Estrada finished the inning when Moreland flied out to left, but Martinez’ lazy fly ball home run finished Estrada.

The Blue Jays’ bullpen stepped up big time once again, and Boston never saw another baserunner until Danny Barnes walked but stranded two in the ninth.

One apparent shortcoming in Toronto’s bullpen is that there is no one out there clearly identifiable as a “long man”, a guy who can go two or three effective innings to hold the team close when the starter has gone short.

A surprising candidate emerged last night in Aaron Loup, who breezed through the sixth and seventh innings without allowing a baserunner, striking out two and throwing only 24 pitches.

Seung-Hwan Oh threw an equally effective one-two-three eighth with a strikeout on 14 pitches, and then Barnes survived a somewhat wild and wooly ninth in which he had to face Mookie Betts with two on and two out after two walks. Betts, mercifully, hit a short fly to centre for the third out.

Alec Cora went to right-hander Carson Smith to follow Chris Sale, and he gave up the Jays’ fourth run, forcing Cora to bring in Matt Barnes to put out the fire.

Barnes, who I noticed last night looks an awful lot like Danny Barnes, except his beard isn’t red, had his own rollicky eighth inning as Toronto wasn’t going down without a fight.
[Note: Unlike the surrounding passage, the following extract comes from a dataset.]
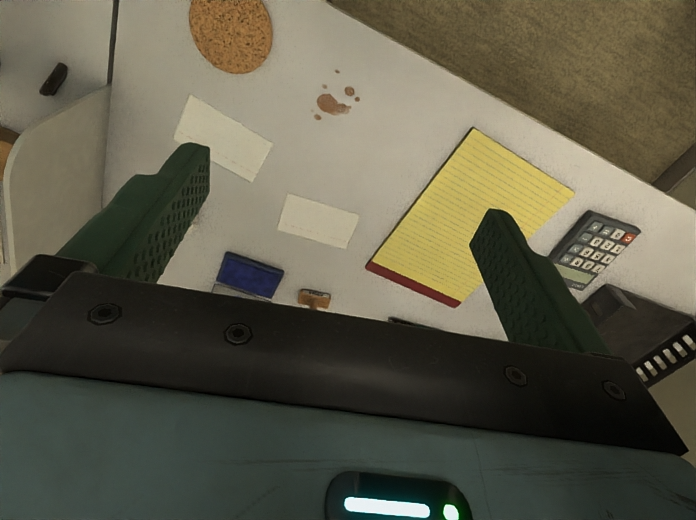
Smith had retired Luke Maile on a grounder to short to start off the seventh, but Devon Travis connected for a vicious low liner to the wall in left centre that rattled around enough to allow him to turn it into a triple. Kendrys Morales hit for Steve Pearce and grounded out to second while Travis scored the fourth Toronto run.
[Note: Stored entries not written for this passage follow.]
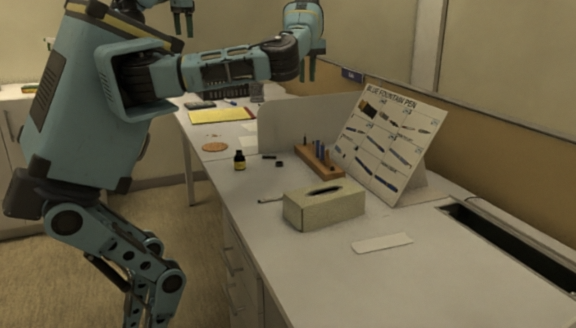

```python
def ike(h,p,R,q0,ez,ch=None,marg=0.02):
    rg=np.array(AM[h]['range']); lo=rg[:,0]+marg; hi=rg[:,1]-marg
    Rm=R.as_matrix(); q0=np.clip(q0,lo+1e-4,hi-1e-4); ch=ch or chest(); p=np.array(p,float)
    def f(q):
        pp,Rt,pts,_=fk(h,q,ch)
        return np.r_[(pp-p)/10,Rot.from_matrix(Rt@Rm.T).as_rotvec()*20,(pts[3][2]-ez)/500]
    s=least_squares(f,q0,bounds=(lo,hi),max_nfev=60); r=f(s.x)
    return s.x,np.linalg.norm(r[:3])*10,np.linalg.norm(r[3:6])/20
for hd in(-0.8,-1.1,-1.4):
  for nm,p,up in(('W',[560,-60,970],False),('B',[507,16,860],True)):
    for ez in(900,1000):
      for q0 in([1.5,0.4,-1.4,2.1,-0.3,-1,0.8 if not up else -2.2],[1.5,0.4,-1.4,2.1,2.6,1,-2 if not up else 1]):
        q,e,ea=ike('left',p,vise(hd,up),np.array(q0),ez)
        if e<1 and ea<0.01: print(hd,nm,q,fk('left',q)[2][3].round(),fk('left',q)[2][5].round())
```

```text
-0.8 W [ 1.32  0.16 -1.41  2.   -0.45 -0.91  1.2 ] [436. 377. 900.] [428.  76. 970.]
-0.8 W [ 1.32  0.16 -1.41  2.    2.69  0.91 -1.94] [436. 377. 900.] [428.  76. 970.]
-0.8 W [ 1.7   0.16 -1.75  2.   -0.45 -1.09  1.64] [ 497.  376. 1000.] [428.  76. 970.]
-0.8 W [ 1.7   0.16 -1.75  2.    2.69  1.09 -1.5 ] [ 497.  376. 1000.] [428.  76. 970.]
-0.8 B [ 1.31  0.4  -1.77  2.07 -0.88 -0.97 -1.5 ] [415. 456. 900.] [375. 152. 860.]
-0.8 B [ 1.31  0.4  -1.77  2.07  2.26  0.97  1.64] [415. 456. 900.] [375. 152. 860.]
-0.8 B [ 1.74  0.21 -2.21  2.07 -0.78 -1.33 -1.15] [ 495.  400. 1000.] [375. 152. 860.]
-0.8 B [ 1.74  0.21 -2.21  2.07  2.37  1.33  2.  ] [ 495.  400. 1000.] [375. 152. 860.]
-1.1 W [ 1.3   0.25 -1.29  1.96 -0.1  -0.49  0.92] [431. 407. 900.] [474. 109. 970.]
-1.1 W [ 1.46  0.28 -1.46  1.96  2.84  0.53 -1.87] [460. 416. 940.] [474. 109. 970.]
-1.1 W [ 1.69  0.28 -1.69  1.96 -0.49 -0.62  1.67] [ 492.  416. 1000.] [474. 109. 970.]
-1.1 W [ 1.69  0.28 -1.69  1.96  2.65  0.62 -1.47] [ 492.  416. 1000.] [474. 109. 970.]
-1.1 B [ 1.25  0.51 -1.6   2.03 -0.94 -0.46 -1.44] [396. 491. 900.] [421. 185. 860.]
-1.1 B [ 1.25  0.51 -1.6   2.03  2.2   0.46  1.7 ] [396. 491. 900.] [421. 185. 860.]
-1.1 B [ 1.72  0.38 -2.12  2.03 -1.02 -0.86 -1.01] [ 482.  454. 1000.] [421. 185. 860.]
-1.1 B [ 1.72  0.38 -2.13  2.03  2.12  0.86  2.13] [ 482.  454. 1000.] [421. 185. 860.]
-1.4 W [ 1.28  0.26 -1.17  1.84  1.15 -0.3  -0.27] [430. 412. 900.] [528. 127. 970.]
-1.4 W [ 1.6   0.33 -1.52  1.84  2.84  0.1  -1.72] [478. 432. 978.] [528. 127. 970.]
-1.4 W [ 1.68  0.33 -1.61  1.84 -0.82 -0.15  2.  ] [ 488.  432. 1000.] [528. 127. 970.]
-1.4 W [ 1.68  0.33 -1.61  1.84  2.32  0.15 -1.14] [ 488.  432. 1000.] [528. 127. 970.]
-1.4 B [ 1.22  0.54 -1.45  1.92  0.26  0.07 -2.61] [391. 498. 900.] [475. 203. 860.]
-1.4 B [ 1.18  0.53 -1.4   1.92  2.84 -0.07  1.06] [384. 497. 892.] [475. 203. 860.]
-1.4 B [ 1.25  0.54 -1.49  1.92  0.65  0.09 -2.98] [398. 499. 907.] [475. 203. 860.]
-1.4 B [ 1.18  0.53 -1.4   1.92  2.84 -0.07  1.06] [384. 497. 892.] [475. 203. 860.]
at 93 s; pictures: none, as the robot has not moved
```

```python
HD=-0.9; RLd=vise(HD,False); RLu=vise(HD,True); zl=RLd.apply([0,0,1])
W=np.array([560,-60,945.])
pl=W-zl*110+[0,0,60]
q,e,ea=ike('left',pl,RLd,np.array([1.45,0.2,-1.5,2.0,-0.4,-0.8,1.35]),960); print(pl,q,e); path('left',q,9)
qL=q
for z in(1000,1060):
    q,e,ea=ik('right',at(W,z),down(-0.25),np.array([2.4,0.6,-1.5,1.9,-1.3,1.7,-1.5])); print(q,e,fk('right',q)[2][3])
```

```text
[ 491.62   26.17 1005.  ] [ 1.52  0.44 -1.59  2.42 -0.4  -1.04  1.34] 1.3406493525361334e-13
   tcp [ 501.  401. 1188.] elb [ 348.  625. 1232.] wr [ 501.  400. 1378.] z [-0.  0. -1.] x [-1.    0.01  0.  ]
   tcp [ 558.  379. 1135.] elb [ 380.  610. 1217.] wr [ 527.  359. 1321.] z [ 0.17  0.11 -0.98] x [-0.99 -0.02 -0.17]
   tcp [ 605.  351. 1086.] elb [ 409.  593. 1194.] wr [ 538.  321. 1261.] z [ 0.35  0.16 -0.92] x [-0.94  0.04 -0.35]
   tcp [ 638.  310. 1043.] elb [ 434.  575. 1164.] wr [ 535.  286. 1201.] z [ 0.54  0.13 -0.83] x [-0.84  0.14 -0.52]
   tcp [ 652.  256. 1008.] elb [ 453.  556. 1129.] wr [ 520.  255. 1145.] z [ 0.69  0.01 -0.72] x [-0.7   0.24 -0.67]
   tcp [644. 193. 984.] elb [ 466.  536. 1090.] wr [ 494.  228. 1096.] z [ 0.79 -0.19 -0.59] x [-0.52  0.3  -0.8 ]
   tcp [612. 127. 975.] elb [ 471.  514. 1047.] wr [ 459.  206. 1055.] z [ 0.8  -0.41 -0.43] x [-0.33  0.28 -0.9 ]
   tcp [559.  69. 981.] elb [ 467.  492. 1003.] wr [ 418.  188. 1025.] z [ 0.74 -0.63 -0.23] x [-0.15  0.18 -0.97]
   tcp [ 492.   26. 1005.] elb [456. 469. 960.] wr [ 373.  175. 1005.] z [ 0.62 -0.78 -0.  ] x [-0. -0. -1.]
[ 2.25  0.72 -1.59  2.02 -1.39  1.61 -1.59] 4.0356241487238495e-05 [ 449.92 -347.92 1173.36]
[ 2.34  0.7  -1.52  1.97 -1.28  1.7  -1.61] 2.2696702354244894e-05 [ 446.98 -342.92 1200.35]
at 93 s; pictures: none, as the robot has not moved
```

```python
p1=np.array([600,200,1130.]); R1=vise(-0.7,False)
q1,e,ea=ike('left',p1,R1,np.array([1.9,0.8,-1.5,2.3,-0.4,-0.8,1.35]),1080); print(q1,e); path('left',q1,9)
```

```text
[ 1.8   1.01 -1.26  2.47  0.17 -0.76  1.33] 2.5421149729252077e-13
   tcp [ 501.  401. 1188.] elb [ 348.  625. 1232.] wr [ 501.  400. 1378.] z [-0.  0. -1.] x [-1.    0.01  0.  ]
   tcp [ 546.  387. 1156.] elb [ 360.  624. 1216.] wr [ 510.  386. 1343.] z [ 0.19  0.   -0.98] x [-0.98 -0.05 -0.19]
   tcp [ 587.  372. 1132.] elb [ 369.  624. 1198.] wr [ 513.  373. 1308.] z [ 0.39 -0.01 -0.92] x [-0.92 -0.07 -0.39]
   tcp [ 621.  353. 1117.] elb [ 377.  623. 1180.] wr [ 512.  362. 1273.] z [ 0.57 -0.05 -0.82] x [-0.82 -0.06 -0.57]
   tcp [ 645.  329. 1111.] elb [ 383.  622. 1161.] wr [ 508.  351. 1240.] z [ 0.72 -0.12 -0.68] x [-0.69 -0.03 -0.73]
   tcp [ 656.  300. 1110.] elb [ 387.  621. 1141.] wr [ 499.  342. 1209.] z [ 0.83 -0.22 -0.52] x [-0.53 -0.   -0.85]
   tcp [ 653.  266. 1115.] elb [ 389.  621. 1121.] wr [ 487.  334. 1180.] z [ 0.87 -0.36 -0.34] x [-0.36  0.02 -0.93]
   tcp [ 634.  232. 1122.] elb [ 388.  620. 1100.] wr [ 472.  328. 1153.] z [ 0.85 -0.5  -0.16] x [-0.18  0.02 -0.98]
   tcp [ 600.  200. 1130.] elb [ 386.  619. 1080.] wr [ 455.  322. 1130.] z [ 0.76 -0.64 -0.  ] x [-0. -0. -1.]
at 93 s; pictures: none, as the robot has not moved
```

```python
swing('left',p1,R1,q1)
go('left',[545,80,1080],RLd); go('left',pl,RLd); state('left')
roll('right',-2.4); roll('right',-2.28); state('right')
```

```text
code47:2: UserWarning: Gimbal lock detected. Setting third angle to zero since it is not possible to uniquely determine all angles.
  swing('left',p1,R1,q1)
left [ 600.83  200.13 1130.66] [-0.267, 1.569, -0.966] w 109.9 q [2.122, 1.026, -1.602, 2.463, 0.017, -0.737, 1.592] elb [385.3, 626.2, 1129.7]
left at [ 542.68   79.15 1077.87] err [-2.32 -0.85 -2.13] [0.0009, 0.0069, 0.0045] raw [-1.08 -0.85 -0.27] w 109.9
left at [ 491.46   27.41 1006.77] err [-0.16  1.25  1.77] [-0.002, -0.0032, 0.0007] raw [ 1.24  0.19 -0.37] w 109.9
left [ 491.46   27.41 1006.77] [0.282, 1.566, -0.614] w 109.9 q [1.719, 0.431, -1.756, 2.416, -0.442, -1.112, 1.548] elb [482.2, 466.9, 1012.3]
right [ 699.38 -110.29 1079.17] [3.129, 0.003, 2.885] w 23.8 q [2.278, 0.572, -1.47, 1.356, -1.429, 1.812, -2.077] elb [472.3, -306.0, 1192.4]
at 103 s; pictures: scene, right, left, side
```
With two outs and the bases empty there was no reason to pull Smith. But there was when Hernandez followed by stroking an inside-out double into the open space in right. That’s when Barnes came in to stifle the rally by fanning Justin Smoak with a 2-2 curve ball after pumping two 97-plus fast balls in to him.

Matt Barnes had his own adventure in the Toronto eighth, but Toronto’s last gasp died with the video review umpire’s thumbs down from New York, a hell of a way to get a rally snuffed out.

With one out Barnes had walked Kevin Pillar on a 3-2 pitch, and then Curtis Granderson hitting for Gurriel on a 3-1 that was nowhere close. This brought up Randal Grichuk, inserted in the lineup because he’d gone 3 for 4 against Sale in his only start against him. Not this time, though: he’d fouled out to the catcher twice and grounded out to second in three at-bats against Sale.

This time he hit a chopper to Profar at short, and if Grichuk isn’t hitting, at least he can run. He turned an easy out into a play close enough to review. If there was one last turning point in the game, it was this: if John Gibbons won the appeal, the Jays would have the bases loaded with one out. If he lost the appeal, they’d have runners at second and third, but two outs.

The video review upheld the call on the field: Grichuk was out.

Matt Barnes fanned Luke Maile on a high fast ball on the outside corner, as Maile tried just a little too hard to replicate his earlier season success in similar situations.

You’re not likely to beat Craig Kimbrel twice in one series, and this time he was dominant. He fanned Travis, and then popped up Morales and Hernandez to secure the game and the series for Boston.

You don’t get too many chances to beat Chris Sale straight up. Hope it comes around again some time!